Déclarations de Jacques Cheminade

Sur le cas Céline : au-dessous du chat Bébert

lundi 24 janvier 2011, par Jacques Cheminade

Déclaration de Jacques Cheminade


Paris, le 24 janvier 2011 — Nicolas Sarkozy et Frédéric Mitterrand ont donc écarté Louis-Ferdinand Céline du Recueil des Célébrations nationales , sa présence ayant été jugée incompatible avec « les valeurs fondamentales de la nation et de la République » . Autant l’inscription de ce nom sur le Recueil, que le fait même de l’existence de ce Recueil et la décision de radiation, me paraissent témoigner du caractère politiquement dérisoire et intellectuellement subalterne de nos « élites » politiques et intellectuelles.

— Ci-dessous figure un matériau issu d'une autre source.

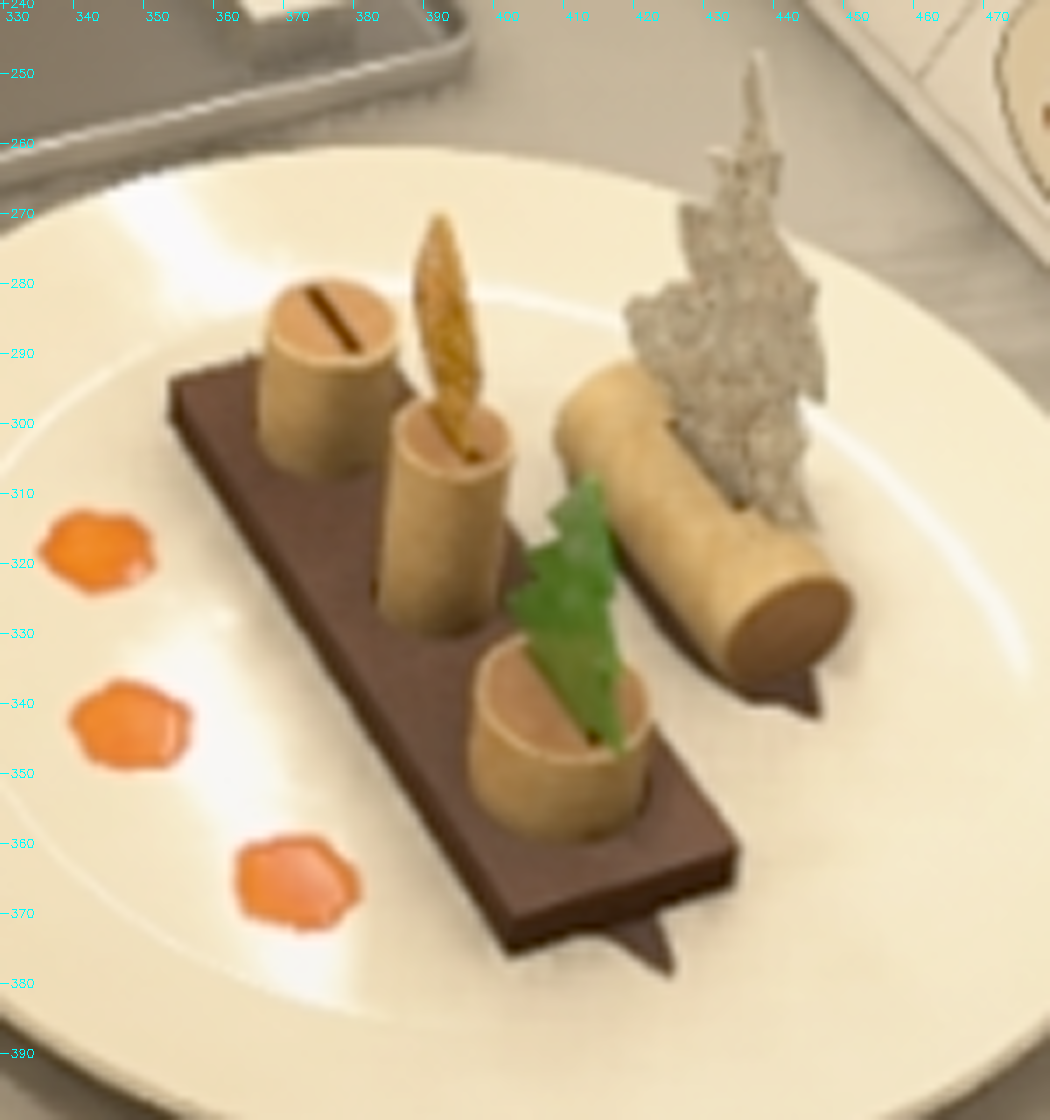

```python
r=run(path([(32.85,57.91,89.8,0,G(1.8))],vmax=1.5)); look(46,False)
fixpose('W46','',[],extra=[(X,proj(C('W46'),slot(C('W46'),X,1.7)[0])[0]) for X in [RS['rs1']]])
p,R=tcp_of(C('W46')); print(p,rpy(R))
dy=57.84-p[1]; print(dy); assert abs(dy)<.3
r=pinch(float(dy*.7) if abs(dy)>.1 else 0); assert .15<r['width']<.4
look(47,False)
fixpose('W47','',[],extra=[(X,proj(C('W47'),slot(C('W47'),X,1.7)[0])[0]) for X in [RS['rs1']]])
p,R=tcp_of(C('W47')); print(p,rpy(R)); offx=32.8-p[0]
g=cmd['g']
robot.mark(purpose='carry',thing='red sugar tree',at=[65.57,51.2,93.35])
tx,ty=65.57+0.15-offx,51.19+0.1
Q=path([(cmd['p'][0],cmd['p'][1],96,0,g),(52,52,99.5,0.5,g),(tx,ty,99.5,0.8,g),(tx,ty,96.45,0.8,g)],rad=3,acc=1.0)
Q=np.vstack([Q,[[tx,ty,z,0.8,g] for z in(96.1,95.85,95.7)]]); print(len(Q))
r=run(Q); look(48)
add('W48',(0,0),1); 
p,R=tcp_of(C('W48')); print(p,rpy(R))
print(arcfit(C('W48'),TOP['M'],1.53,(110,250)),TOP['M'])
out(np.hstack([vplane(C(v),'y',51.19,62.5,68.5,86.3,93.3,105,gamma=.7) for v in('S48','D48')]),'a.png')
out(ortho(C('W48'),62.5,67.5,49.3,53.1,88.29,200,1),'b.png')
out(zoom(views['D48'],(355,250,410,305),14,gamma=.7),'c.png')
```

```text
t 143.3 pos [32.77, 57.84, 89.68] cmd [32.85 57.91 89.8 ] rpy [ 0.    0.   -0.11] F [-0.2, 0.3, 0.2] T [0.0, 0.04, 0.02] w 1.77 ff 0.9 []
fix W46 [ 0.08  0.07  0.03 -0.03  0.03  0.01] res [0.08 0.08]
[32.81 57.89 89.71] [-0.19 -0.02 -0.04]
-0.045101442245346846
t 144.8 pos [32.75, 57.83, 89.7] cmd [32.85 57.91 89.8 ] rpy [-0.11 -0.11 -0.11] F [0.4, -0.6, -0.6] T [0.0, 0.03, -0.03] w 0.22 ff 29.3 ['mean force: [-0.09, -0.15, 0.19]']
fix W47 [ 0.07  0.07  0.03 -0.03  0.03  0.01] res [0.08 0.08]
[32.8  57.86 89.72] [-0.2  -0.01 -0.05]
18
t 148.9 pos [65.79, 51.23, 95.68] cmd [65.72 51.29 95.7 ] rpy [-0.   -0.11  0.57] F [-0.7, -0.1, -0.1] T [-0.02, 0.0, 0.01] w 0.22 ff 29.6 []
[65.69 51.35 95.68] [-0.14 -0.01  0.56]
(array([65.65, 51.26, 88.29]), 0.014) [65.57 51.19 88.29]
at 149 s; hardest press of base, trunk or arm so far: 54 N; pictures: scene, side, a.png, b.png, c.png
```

Tout d’abord, contrairement à l’opinion des uns et des autres, je suis certain que Céline n’est pas un grand écrivain. En effet, sa façon de s’exprimer n’est que le reflet gouailleur de la marche à l’abîme, au bout de la nuit, d’une culture. De plus, ses écrits antisémites et la violence rageuse à laquelle il soumet le langage ne sont que les deux faces d’un seul et même existentialisme, qui magnifie la violence verbale et physique et reflète les égarements du XXe siècle.

Il est ensuite révélateur du comportement double de nos « élites » que Louis-Ferdinand Céline soit l’un des écrivains préférés de Nicolas Sarkozy, à un point tel que ses collaborateurs s’étaient cotisés, à un précédent Noël, pour lui offrir une de ses lettres manuscrites. Peut-on en même temps admirer Céline et condamner l’antisémitisme ? La réponse est « oui » si l’on est prêt à considérer la réalité humaine à partir d’une agglomération libérale de particularités, mais certainement « non » si l’on défend sans compromissions un humanisme intégral.

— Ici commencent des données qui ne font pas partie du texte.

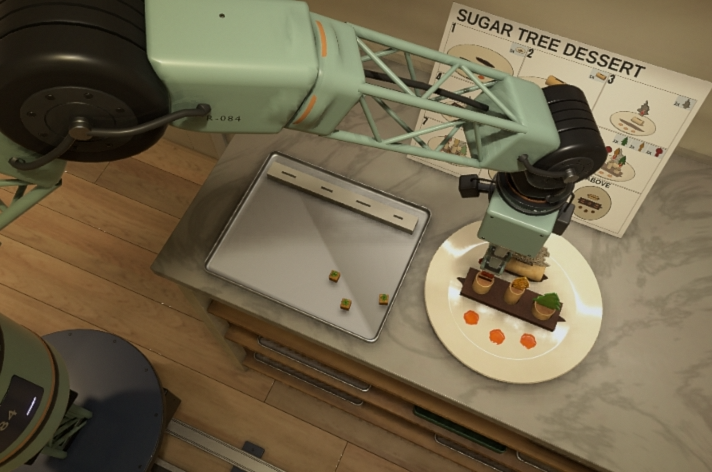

N’est-ce pas le Traité Avoth (Pères), I, 15 qui nous enjoint de recevoir « tout homme avec un beau visage »  ? Pour moi, celui de Céline est le visage même d’une laideur triste et désespérée, dans sa vie comme dans son œuvre. Interrogeons-nous donc sur ceux qui en admirent un aspect en prétendant rejeter l’autre.

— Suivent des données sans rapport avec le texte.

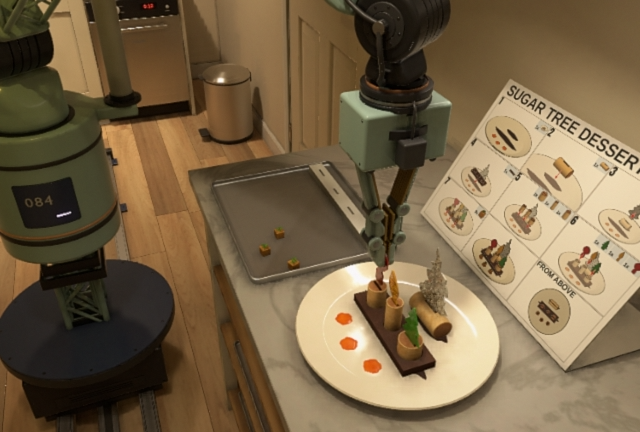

Enfin, je trouve dérisoire qu’on établisse un recueil des célébrations nationales, comme si notre pays avait quelque chose à prouver en constituant un catalogue hétéroclite. Que ceux qui l’ont établi aient d’abord inclus le nom de Céline, puis « rétrogradent » par opportunisme, les met par deux fois au-dessous du niveau moral du chat Bébert.

Au cœur de la désintégration financière et de la décomposition politique du monde, il y a vraiment autre chose à faire.